In the time she's been active, Pakade has been in a few photographers' pits where that etiquette was absent. She speaks of an anger she can't explain when people lack basic decency and common courtesy. "It's even in how we approach the musicians on stage. Firstly, it matters just to greet, even if you don't know them. We're not just there to extract; we're saying: you guys are here for a thing, I'm also here for a thing, to be a witness," she says.

"There's a certain energy — I'll call it a masculine energy, for lack of a better word — that matches the language of photography: capture, shooting. There are a lot of clicks, or a person gets so close that the musician is conscious of their presence. Once you build a relationship with people, there's a way you can be close that you know they'll feel comfortable, you know they trust you."

A musician playing a keyboard on stage against a dark curtain background.
Pianist and composer Afrika Mkhize performs at the Sankayi Jazz Series in Johannesburg.

The music and visual worlds have been among the hardest hit by the advent of generative artificial intelligence. With a few prompts, it's possible to generate what might pass for a masterpiece within seconds. But it remains hard to conceive how the technology could replace the soft skills required to build the kind of rapport that sustains Pakade's relationships. 
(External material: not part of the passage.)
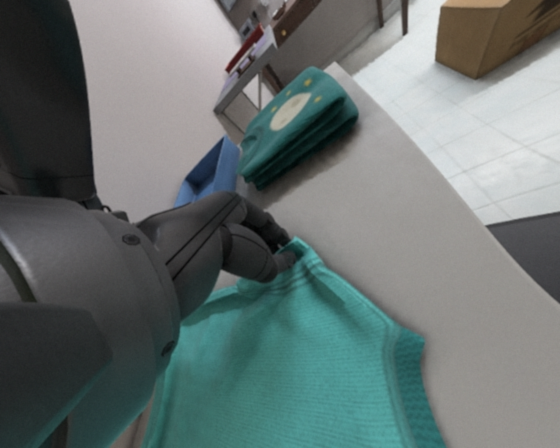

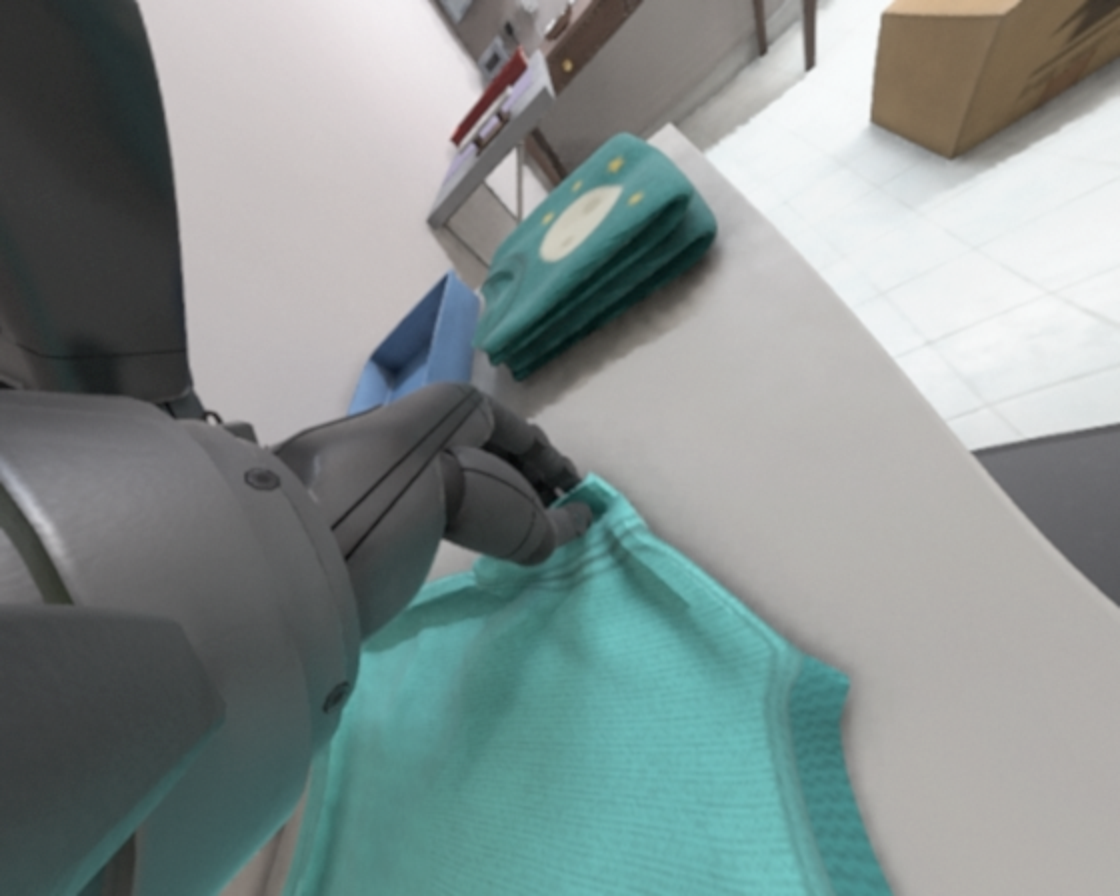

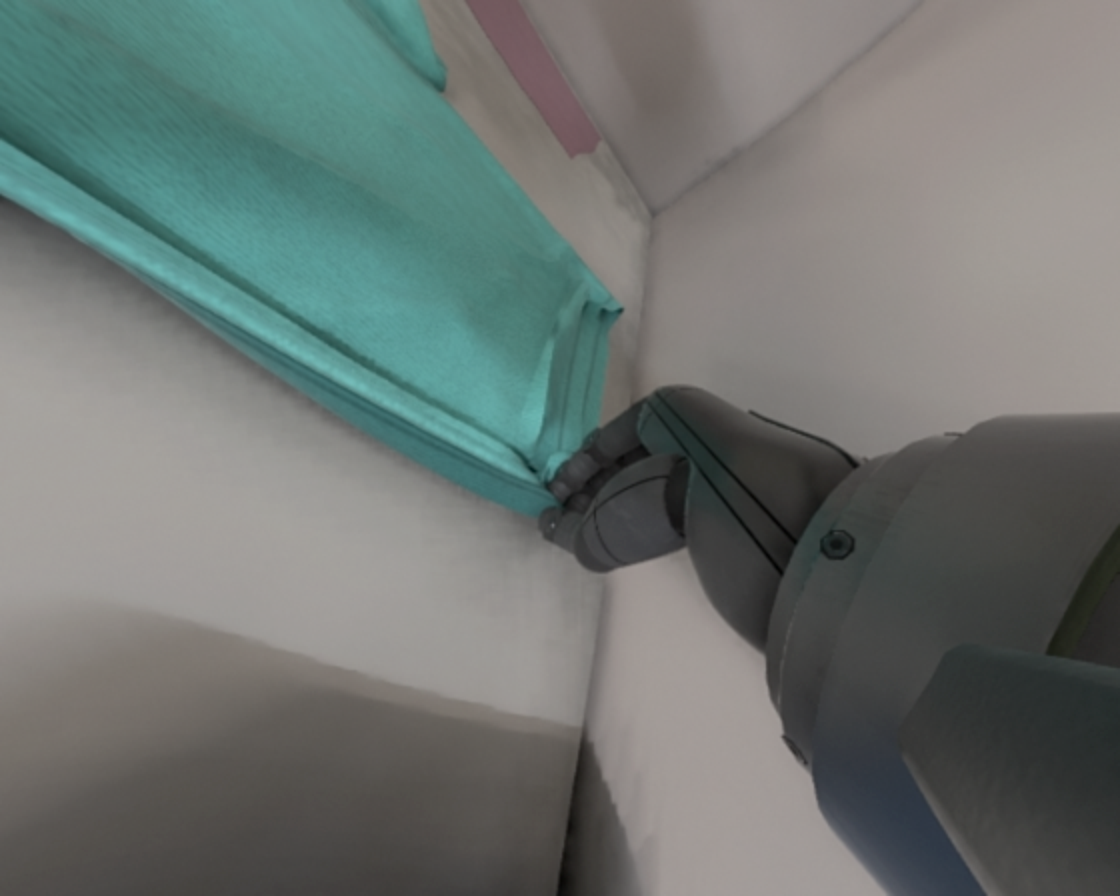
She theorizes it this way: "There's also choices you make, like when to look and to look away. There are moments where musicians are so vulnerable on stage. It's a quiet thing, and it's an emotion thing. Sometimes the silence is more important than your shot. When you're in that, the last thing you want to hear is a click. The musician is doing a thing that you have to respect. Sometimes they're vulnerable in ways where you're like, I'm glad I'm here to witness it, but I'm gonna let you have this private moment in public."